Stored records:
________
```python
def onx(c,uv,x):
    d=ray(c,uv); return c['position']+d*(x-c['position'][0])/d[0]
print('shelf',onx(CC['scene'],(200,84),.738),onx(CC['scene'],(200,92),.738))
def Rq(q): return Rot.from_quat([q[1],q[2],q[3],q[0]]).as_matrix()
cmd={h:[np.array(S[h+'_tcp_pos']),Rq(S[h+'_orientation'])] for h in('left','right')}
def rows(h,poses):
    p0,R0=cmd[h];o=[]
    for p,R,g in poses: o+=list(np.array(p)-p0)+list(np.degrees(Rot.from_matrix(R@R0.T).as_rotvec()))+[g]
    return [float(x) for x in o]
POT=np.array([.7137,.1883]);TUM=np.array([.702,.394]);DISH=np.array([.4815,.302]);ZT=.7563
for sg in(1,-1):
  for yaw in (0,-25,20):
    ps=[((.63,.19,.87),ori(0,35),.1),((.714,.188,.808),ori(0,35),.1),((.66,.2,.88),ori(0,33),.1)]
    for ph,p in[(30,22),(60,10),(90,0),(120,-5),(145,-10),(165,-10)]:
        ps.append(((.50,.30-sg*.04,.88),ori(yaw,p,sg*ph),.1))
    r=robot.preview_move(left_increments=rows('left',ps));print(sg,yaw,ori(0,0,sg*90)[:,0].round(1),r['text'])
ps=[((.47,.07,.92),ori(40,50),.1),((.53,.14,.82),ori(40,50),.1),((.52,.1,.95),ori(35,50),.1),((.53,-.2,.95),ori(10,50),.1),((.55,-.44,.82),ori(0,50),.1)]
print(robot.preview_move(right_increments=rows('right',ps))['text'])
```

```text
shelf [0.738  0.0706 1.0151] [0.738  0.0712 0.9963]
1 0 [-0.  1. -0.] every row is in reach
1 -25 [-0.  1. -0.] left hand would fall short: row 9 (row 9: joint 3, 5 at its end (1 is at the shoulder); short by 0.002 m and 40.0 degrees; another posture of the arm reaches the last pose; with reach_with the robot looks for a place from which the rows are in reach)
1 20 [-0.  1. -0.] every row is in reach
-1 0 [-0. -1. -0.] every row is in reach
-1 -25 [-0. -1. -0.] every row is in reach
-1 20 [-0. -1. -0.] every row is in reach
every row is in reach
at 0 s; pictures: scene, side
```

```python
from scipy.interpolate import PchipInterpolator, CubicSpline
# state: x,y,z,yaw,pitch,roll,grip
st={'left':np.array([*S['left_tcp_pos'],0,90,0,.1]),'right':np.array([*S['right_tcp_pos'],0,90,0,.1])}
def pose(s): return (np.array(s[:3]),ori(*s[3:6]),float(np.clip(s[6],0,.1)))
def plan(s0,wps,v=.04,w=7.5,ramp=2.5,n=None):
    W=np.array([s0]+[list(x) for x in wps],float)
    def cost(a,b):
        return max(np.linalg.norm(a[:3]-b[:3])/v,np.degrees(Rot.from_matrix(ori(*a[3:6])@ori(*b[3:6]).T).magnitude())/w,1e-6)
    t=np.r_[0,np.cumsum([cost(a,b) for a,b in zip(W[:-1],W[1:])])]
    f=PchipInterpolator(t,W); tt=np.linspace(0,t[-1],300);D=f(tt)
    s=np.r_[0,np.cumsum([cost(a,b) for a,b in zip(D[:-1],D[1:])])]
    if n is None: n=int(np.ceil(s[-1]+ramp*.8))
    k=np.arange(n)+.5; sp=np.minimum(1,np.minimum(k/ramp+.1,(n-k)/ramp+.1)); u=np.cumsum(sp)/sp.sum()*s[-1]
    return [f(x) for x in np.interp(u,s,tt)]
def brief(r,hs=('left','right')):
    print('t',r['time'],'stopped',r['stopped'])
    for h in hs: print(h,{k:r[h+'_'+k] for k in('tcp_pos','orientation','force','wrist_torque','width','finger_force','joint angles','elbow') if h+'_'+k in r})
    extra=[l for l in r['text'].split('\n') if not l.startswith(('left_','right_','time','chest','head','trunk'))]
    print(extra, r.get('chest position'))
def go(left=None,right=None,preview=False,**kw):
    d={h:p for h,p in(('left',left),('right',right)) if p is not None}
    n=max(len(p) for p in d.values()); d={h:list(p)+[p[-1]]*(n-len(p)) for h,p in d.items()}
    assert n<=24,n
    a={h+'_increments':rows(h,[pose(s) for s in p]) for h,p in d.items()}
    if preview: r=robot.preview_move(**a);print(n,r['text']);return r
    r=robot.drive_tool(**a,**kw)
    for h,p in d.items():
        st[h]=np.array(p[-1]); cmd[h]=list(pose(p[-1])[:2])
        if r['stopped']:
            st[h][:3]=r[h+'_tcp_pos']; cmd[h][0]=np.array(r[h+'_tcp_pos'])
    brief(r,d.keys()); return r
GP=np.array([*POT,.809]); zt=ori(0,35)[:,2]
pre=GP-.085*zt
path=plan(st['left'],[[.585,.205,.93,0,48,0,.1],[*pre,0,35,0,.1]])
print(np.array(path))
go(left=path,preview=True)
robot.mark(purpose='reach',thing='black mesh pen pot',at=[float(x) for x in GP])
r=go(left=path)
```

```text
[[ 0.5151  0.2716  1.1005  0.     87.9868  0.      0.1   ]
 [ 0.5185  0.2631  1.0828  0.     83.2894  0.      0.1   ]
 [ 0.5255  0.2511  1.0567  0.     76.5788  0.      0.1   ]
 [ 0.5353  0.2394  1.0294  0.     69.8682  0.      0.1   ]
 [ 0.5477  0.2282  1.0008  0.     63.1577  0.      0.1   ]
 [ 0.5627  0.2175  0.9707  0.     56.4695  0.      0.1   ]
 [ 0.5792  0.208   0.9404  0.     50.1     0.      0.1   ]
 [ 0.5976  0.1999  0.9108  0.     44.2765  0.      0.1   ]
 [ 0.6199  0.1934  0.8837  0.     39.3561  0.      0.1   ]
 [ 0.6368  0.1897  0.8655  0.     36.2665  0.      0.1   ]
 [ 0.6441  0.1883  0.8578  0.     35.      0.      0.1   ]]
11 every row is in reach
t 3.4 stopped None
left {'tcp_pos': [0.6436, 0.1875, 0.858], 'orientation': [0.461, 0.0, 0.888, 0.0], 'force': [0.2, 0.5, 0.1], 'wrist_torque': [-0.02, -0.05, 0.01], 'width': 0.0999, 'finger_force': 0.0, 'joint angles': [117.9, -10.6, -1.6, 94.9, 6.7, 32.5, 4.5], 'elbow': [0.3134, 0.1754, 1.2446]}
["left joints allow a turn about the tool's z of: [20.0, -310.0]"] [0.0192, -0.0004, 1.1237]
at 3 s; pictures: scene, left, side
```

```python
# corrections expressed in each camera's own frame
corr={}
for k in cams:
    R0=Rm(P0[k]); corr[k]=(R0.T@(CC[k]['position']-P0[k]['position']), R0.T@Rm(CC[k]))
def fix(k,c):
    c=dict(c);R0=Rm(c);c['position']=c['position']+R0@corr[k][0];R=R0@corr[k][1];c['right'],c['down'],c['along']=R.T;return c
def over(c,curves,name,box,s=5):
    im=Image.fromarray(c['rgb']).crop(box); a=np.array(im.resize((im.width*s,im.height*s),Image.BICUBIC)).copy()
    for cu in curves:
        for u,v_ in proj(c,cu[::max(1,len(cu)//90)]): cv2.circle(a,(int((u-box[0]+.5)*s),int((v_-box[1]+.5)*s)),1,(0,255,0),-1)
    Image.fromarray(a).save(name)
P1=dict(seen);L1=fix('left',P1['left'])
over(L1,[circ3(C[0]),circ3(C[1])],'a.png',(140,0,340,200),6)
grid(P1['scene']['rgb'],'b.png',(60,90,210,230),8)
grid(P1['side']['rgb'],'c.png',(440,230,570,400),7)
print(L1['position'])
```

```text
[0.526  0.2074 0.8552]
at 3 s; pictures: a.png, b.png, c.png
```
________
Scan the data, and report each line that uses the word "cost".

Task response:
    def cost(a,b):
    t=np.r_[0,np.cumsum([cost(a,b) for a,b in zip(W[:-1],W[1:])])]
    s=np.r_[0,np.cumsum([cost(a,b) for a,b in zip(D[:-1],D[1:])])]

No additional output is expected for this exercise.